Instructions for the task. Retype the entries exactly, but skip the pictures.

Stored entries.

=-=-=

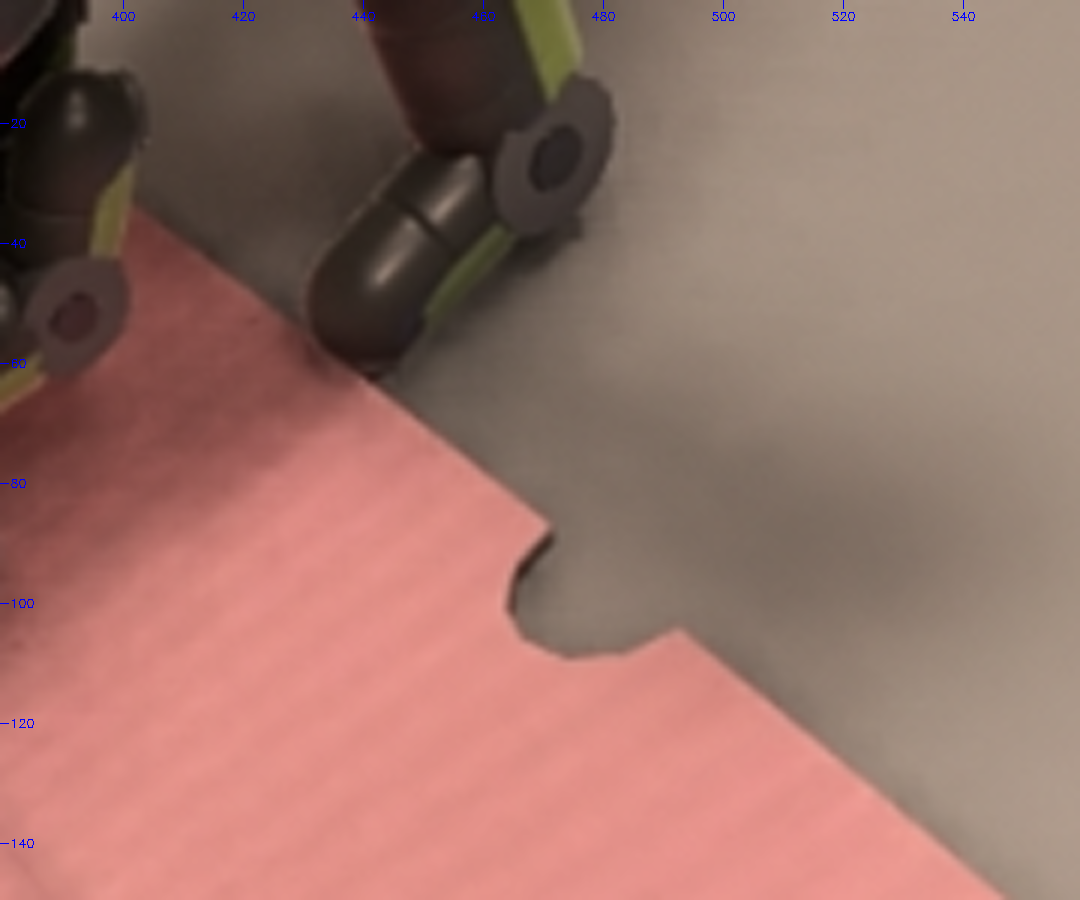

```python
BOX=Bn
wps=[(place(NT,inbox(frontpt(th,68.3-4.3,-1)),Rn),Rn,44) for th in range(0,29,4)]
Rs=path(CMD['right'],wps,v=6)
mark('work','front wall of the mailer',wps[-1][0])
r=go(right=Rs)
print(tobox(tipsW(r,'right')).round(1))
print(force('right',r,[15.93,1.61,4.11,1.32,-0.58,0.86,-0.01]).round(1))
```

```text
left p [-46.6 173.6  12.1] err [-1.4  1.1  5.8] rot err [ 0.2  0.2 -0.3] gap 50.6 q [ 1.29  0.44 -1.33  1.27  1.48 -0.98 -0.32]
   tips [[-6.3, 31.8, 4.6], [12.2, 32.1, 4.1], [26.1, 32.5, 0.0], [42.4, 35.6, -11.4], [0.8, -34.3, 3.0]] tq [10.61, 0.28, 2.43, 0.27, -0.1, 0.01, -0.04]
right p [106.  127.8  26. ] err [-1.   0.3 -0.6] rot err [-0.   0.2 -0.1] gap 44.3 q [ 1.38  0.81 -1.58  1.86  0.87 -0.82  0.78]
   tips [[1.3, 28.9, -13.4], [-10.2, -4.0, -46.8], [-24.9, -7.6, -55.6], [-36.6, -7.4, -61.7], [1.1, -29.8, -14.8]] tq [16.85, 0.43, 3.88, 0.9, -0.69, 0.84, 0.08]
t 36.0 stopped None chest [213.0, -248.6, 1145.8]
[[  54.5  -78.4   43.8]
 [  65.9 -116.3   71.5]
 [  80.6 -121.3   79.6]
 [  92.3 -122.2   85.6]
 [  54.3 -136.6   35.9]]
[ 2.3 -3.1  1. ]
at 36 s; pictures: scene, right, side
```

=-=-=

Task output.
```python
BOX=Bn
wps=[(place(NT,inbox(frontpt(th,68.3-4.3,-1)),Rn),Rn,44) for th in range(0,29,4)]
Rs=path(CMD['right'],wps,v=6)
mark('work','front wall of the mailer',wps[-1][0])
r=go(right=Rs)
print(tobox(tipsW(r,'right')).round(1))
print(force('right',r,[15.93,1.61,4.11,1.32,-0.58,0.86,-0.01]).round(1))
```

```text
left p [-46.6 173.6  12.1] err [-1.4  1.1  5.8] rot err [ 0.2  0.2 -0.3] gap 50.6 q [ 1.29  0.44 -1.33  1.27  1.48 -0.98 -0.32]
   tips [[-6.3, 31.8, 4.6], [12.2, 32.1, 4.1], [26.1, 32.5, 0.0], [42.4, 35.6, -11.4], [0.8, -34.3, 3.0]] tq [10.61, 0.28, 2.43, 0.27, -0.1, 0.01, -0.04]
right p [106.  127.8  26. ] err [-1.   0.3 -0.6] rot err [-0.   0.2 -0.1] gap 44.3 q [ 1.38  0.81 -1.58  1.86  0.87 -0.82  0.78]
   tips [[1.3, 28.9, -13.4], [-10.2, -4.0, -46.8], [-24.9, -7.6, -55.6], [-36.6, -7.4, -61.7], [1.1, -29.8, -14.8]] tq [16.85, 0.43, 3.88, 0.9, -0.69, 0.84, 0.08]
t 36.0 stopped None chest [213.0, -248.6, 1145.8]
[[  54.5  -78.4   43.8]
 [  65.9 -116.3   71.5]
 [  80.6 -121.3   79.6]
 [  92.3 -122.2   85.6]
 [  54.3 -136.6   35.9]]
[ 2.3 -3.1  1. ]
at 36 s; pictures: scene, right, side
```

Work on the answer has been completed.